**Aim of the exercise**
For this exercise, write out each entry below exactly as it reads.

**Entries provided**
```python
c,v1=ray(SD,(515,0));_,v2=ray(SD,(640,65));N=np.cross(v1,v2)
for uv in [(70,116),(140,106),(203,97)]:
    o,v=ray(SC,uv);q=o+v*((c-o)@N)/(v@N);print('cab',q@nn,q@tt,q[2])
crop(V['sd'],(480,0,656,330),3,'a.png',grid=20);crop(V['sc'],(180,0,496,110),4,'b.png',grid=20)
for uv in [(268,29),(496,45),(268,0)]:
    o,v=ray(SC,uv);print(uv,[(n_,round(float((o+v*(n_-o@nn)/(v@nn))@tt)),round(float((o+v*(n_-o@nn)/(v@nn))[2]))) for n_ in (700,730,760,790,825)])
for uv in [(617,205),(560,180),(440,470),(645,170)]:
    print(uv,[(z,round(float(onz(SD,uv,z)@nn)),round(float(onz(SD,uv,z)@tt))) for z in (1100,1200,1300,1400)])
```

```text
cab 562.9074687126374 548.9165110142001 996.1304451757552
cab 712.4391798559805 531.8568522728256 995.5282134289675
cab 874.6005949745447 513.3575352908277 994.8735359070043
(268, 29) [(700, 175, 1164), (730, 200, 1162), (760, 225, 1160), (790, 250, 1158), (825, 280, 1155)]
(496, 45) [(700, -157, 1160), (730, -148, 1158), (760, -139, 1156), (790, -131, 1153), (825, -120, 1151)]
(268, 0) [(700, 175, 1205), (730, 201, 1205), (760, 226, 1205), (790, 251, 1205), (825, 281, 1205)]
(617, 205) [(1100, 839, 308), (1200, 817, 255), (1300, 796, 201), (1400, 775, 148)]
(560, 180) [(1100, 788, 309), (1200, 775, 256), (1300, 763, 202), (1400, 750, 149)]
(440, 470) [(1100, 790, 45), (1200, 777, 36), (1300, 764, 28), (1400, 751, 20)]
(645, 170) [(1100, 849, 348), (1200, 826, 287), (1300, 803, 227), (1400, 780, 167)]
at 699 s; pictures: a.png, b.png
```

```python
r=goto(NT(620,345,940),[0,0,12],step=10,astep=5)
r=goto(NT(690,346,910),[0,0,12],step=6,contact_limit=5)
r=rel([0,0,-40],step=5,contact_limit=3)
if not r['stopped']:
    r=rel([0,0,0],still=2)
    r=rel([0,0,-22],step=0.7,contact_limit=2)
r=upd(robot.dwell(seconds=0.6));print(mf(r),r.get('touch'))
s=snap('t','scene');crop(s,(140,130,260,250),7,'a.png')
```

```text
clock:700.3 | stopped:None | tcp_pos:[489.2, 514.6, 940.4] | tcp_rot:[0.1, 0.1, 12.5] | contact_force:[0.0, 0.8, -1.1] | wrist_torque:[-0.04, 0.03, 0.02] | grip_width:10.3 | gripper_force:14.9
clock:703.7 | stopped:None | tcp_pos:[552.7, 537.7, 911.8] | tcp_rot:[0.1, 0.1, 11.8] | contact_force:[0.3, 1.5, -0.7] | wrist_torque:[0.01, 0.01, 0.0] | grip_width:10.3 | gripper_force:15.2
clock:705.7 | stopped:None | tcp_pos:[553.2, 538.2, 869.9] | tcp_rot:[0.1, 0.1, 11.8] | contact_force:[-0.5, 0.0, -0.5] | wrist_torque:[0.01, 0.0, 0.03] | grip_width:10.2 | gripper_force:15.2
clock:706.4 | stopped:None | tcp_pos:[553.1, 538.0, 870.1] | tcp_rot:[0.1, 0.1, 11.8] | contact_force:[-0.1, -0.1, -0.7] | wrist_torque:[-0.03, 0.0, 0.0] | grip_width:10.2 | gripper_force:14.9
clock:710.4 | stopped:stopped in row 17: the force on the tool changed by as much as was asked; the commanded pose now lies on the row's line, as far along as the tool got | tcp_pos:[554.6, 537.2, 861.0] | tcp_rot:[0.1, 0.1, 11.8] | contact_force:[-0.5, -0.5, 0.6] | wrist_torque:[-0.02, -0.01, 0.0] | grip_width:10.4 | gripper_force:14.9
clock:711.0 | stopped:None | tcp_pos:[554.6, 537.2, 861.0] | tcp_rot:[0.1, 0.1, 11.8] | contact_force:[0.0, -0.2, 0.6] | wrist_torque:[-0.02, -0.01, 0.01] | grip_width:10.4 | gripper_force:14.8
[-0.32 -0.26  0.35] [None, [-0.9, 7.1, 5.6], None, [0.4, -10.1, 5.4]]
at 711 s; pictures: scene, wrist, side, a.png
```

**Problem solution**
```python
c,v1=ray(SD,(515,0));_,v2=ray(SD,(640,65));N=np.cross(v1,v2)
for uv in [(70,116),(140,106),(203,97)]:
    o,v=ray(SC,uv);q=o+v*((c-o)@N)/(v@N);print('cab',q@nn,q@tt,q[2])
crop(V['sd'],(480,0,656,330),3,'a.png',grid=20);crop(V['sc'],(180,0,496,110),4,'b.png',grid=20)
for uv in [(268,29),(496,45),(268,0)]:
    o,v=ray(SC,uv);print(uv,[(n_,round(float((o+v*(n_-o@nn)/(v@nn))@tt)),round(float((o+v*(n_-o@nn)/(v@nn))[2]))) for n_ in (700,730,760,790,825)])
for uv in [(617,205),(560,180),(440,470),(645,170)]:
    print(uv,[(z,round(float(onz(SD,uv,z)@nn)),round(float(onz(SD,uv,z)@tt))) for z in (1100,1200,1300,1400)])
```

```text
cab 562.9074687126374 548.9165110142001 996.1304451757552
cab 712.4391798559805 531.8568522728256 995.5282134289675
cab 874.6005949745447 513.3575352908277 994.8735359070043
(268, 29) [(700, 175, 1164), (730, 200, 1162), (760, 225, 1160), (790, 250, 1158), (825, 280, 1155)]
(496, 45) [(700, -157, 1160), (730, -148, 1158), (760, -139, 1156), (790, -131, 1153), (825, -120, 1151)]
(268, 0) [(700, 175, 1205), (730, 201, 1205), (760, 226, 1205), (790, 251, 1205), (825, 281, 1205)]
(617, 205) [(1100, 839, 308), (1200, 817, 255), (1300, 796, 201), (1400, 775, 148)]
(560, 180) [(1100, 788, 309), (1200, 775, 256), (1300, 763, 202), (1400, 750, 149)]
(440, 470) [(1100, 790, 45), (1200, 777, 36), (1300, 764, 28), (1400, 751, 20)]
(645, 170) [(1100, 849, 348), (1200, 826, 287), (1300, 803, 227), (1400, 780, 167)]
at 699 s; pictures: a.png, b.png
```

```python
r=goto(NT(620,345,940),[0,0,12],step=10,astep=5)
r=goto(NT(690,346,910),[0,0,12],step=6,contact_limit=5)
r=rel([0,0,-40],step=5,contact_limit=3)
if not r['stopped']:
    r=rel([0,0,0],still=2)
    r=rel([0,0,-22],step=0.7,contact_limit=2)
r=upd(robot.dwell(seconds=0.6));print(mf(r),r.get('touch'))
s=snap('t','scene');crop(s,(140,130,260,250),7,'a.png')
```

```text
clock:700.3 | stopped:None | tcp_pos:[489.2, 514.6, 940.4] | tcp_rot:[0.1, 0.1, 12.5] | contact_force:[0.0, 0.8, -1.1] | wrist_torque:[-0.04, 0.03, 0.02] | grip_width:10.3 | gripper_force:14.9
clock:703.7 | stopped:None | tcp_pos:[552.7, 537.7, 911.8] | tcp_rot:[0.1, 0.1, 11.8] | contact_force:[0.3, 1.5, -0.7] | wrist_torque:[0.01, 0.01, 0.0] | grip_width:10.3 | gripper_force:15.2
clock:705.7 | stopped:None | tcp_pos:[553.2, 538.2, 869.9] | tcp_rot:[0.1, 0.1, 11.8] | contact_force:[-0.5, 0.0, -0.5] | wrist_torque:[0.01, 0.0, 0.03] | grip_width:10.2 | gripper_force:15.2
clock:706.4 | stopped:None | tcp_pos:[553.1, 538.0, 870.1] | tcp_rot:[0.1, 0.1, 11.8] | contact_force:[-0.1, -0.1, -0.7] | wrist_torque:[-0.03, 0.0, 0.0] | grip_width:10.2 | gripper_force:14.9
clock:710.4 | stopped:stopped in row 17: the force on the tool changed by as much as was asked; the commanded pose now lies on the row's line, as far along as the tool got | tcp_pos:[554.6, 537.2, 861.0] | tcp_rot:[0.1, 0.1, 11.8] | contact_force:[-0.5, -0.5, 0.6] | wrist_torque:[-0.02, -0.01, 0.0] | grip_width:10.4 | gripper_force:14.9
clock:711.0 | stopped:None | tcp_pos:[554.6, 537.2, 861.0] | tcp_rot:[0.1, 0.1, 11.8] | contact_force:[0.0, -0.2, 0.6] | wrist_torque:[-0.02, -0.01, 0.01] | grip_width:10.4 | gripper_force:14.8
[-0.32 -0.26  0.35] [None, [-0.9, 7.1, 5.6], None, [0.4, -10.1, 5.4]]
at 711 s; pictures: scene, wrist, side, a.png
```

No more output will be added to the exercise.